From President, EBHQ:
The sad news reached me today that our beloved Roberta Horton passed away Thursday afternoon, February 4th. I don’t have any more details at this time, but I want to reflect a moment on what a gift her life was to us.
It’s impossible to overstate her impact on our guild, on quilting nationwide and even worldwide. Roberta made her first quilt in 1972. She was an important bridge between the quilters of the Depression, who carried the craft with them for love through the post-war prosperity that suppressed the craft. Roberta caught the baton, and passed it to us. She was there, already teaching, when the Bicentennial revived interest in quilting. She taught the first state accredited adult education classes in quilting back in 1973! I know of a number of long-time Guild members who learned to quilt from Roberta. Roberta and her sister Mary Mashuta were EBHQ founding members.
Roberta stretched beyond tradition. There had been Story Quilts before of course, but her exploration of her European heritage through her quilts helped popularize the form. Her exploration of ethnic fabrics, and the design influences of artists worldwide helped make EBHQ in the early days, before the Studio Art Quilters Association (SAQA), a welcoming home for the burgeoning Art Quilt movement. And she taught all of this, through Albany Adult Education and beyond. She wrote 5 books on quilting, donated some of her most important quilts to the then new San Jose Museum of Quilts and Textiles, and was honored nationally and internationally.
She was also an avid gardener, and two years ago at the East Bay Mini Maker Faire I had the honor of teaching a Woman Of A Certain Age, who had known Roberta for decades from the Garden Club, how to piece a nine-patch, as we shared stories of our beloved friend from different contexts.

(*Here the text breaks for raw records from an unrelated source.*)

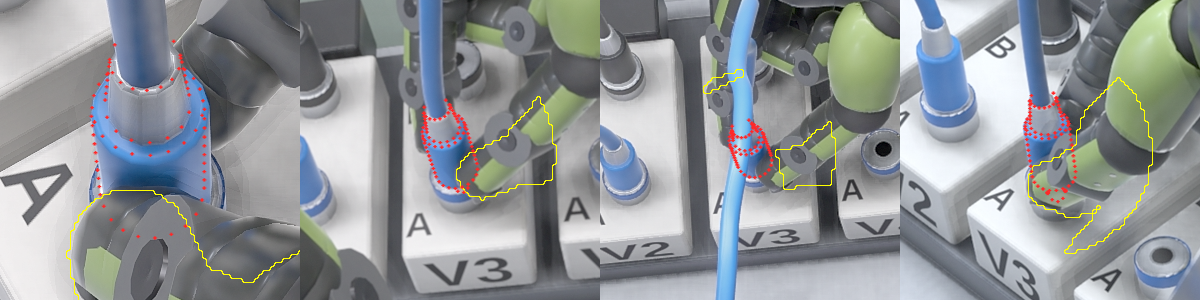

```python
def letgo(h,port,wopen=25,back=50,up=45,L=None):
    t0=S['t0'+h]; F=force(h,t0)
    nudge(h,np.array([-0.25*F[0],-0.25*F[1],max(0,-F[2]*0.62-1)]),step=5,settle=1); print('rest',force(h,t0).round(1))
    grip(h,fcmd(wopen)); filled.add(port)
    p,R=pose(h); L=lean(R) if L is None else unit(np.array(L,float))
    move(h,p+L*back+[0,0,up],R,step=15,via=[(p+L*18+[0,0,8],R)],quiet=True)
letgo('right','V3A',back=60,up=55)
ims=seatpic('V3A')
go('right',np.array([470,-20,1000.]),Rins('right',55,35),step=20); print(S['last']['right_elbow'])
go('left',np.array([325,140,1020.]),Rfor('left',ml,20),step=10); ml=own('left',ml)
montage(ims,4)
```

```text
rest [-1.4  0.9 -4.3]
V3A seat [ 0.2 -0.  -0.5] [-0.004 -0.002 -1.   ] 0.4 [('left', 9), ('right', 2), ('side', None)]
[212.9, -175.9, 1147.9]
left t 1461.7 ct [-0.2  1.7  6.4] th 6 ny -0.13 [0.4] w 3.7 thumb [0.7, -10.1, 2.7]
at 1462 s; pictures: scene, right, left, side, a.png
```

Roberta was unfailingly gracious, welcoming and kind to me, a much younger MAN, encouraging my sometimes strange quilts!
Keep her memory close, and I challenge YOU to challenge yourself, as SHE did; learn, this year, a new technique, use some unfamiliar fabric, and always, always, teach whomsoever you may.
“And gladly wolde she lerne, and gladly teche.” -slightly altered from Chaucer, “Canterbury Tales”
I have asked the Web Support Team to create a Forum Thread on the Discussion Board where we can share our memories of Roberta.
May her sister, Mary Mashuta, Be Comforted In Her Loss, along with all of Roberta’s family. And May Her Memory Be For A Blessing. I’ll pass memorial details as I get them.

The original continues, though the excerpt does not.